Although the FDA enables GRF estimation under footwear conditions, the characteristics of footwear negatively affect the prediction accuracy. The FDA estimates GRFs and GRMs from multiple markers placed on foot segments based on the marker set of the Gait 2392 model in OpenSim, which has been found to be robust against marker misalignment on the order of a few millimeters [
14]. However, the characteristic of footwear impacts the accuracy of the FDA, which estimates GRFs and GRMs based on the deformation of the skin and foot arch under load. In addition, the estimation accuracy decreased at high walking speeds because GRF and GRM values tend to rise as walking speed increases. These findings suggest that further investigation is needed for the use of specialized sports shoes or analyzing more aggressive movements.
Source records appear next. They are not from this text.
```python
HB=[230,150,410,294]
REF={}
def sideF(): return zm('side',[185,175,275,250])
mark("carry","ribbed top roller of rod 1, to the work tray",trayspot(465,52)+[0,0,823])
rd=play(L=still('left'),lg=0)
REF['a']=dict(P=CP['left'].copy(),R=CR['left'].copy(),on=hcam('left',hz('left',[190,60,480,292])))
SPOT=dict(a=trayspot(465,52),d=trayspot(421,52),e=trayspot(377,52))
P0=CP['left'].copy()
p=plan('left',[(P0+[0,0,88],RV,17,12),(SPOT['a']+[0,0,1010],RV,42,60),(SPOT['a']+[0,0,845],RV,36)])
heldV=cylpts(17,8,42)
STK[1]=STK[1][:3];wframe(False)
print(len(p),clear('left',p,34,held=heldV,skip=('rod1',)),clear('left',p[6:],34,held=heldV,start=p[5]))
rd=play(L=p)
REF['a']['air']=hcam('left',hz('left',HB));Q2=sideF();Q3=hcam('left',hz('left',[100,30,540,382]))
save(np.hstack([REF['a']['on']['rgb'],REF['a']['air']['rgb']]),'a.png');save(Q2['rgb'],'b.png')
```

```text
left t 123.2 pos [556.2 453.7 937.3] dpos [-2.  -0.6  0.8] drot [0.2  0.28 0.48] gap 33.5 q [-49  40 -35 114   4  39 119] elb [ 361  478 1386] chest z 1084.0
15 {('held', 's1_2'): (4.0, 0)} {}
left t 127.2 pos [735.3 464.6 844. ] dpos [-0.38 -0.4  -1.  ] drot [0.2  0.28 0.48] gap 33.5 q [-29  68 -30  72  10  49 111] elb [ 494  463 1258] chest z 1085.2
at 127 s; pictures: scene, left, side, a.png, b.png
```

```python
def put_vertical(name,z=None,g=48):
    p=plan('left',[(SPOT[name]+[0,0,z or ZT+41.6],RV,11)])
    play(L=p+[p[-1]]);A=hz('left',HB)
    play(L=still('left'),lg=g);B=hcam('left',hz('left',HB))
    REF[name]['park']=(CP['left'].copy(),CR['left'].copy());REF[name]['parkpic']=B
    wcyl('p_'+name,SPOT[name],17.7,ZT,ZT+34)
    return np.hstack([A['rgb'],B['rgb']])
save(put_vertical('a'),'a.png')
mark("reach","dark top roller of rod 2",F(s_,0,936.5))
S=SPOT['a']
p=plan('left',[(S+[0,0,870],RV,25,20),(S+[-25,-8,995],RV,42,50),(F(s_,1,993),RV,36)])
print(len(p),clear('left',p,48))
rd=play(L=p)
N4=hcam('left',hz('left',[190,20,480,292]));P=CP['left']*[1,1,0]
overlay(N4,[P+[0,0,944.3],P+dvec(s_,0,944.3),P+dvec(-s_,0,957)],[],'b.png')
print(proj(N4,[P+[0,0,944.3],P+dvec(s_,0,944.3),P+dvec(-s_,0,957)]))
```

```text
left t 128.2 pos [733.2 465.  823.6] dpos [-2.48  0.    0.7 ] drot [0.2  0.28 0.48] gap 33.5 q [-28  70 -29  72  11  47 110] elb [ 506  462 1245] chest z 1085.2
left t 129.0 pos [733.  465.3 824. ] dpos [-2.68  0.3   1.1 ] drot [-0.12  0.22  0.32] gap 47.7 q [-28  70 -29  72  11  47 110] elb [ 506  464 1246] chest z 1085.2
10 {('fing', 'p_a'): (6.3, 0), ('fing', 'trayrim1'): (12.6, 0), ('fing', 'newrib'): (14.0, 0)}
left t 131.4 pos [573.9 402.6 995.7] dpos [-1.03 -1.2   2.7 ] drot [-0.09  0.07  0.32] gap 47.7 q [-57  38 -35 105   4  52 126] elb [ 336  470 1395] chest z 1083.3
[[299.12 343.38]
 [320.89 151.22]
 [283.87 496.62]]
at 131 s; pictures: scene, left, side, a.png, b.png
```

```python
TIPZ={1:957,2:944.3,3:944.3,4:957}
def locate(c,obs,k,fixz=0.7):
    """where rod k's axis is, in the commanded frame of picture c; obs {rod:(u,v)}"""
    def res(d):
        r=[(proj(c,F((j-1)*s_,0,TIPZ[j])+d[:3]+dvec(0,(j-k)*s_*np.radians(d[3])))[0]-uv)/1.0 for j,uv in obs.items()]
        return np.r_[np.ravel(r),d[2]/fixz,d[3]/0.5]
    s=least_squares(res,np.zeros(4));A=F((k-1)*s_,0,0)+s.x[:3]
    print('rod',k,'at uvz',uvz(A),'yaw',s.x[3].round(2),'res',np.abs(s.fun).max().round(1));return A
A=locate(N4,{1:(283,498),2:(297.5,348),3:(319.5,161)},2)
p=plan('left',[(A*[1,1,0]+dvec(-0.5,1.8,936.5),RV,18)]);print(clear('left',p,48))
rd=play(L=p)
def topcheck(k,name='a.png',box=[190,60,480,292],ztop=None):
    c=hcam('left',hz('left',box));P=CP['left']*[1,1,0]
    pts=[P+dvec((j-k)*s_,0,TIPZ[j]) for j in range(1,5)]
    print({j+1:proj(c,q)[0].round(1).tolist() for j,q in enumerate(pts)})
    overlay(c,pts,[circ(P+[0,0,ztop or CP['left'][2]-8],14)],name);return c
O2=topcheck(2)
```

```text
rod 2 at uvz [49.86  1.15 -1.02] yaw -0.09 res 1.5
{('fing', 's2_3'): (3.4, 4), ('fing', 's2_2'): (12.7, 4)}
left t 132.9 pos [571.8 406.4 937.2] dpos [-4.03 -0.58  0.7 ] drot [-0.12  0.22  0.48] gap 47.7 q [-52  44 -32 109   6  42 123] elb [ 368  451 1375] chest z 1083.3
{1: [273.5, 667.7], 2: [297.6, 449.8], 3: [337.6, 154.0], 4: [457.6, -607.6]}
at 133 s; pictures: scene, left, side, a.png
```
For application to other shoes and movements, it may be necessary to reconsider the arrangement and number of contact points in the FDA. This study estimated GRFs and GRMs using the FDA with markers attached to the footwear, based on the assumption that the foot and shoes exhibit the same motion. Our FDA method minimizes the negative effects of errors between the foot and footwear motions by defining the placement and number of contact points using multiple markers. However, the prediction accuracy of GRMs is negatively impacted by variations in the moment arm due to changes in the position of the contact points. While this study adjusted the contact point locations to prevent the decrease in GRM estimation accuracy caused by the arch support of the shoe sole, it may be necessary to reconsider the contact point arrangement to maintain estimation accuracy for other types of footwear with uneven sole shapes. In addition, increasing the number of contact points may be necessary for accurate GRM estimation in the analysis of other movements, such as jumping, where the COP is located at the edge of the foot.
This study has several limitations. First, the FDA might exhibit lower prediction accuracy for participants with smaller body sizes because their foot deformation is smaller. In this study, significant correlations between participant characteristics and prediction accuracy were found for only a few GRFs due to the small sample size. However, further investigation is needed to assess the applicability of the FDA as a practical estimation method for participants with smaller bodies, such as children. Second, the FDA cannot achieve good estimation accuracy on uneven ground, because it estimates GRFs and GRMs based on the distance between the markers attached to the foot and the ground surface. Lastly, the statistical analysis in this study may have resulted in a type II error for items where no significant differences were found, as the small sample size led to insufficient statistical power for these items. Therefore, these less robust results should be interpreted carefully.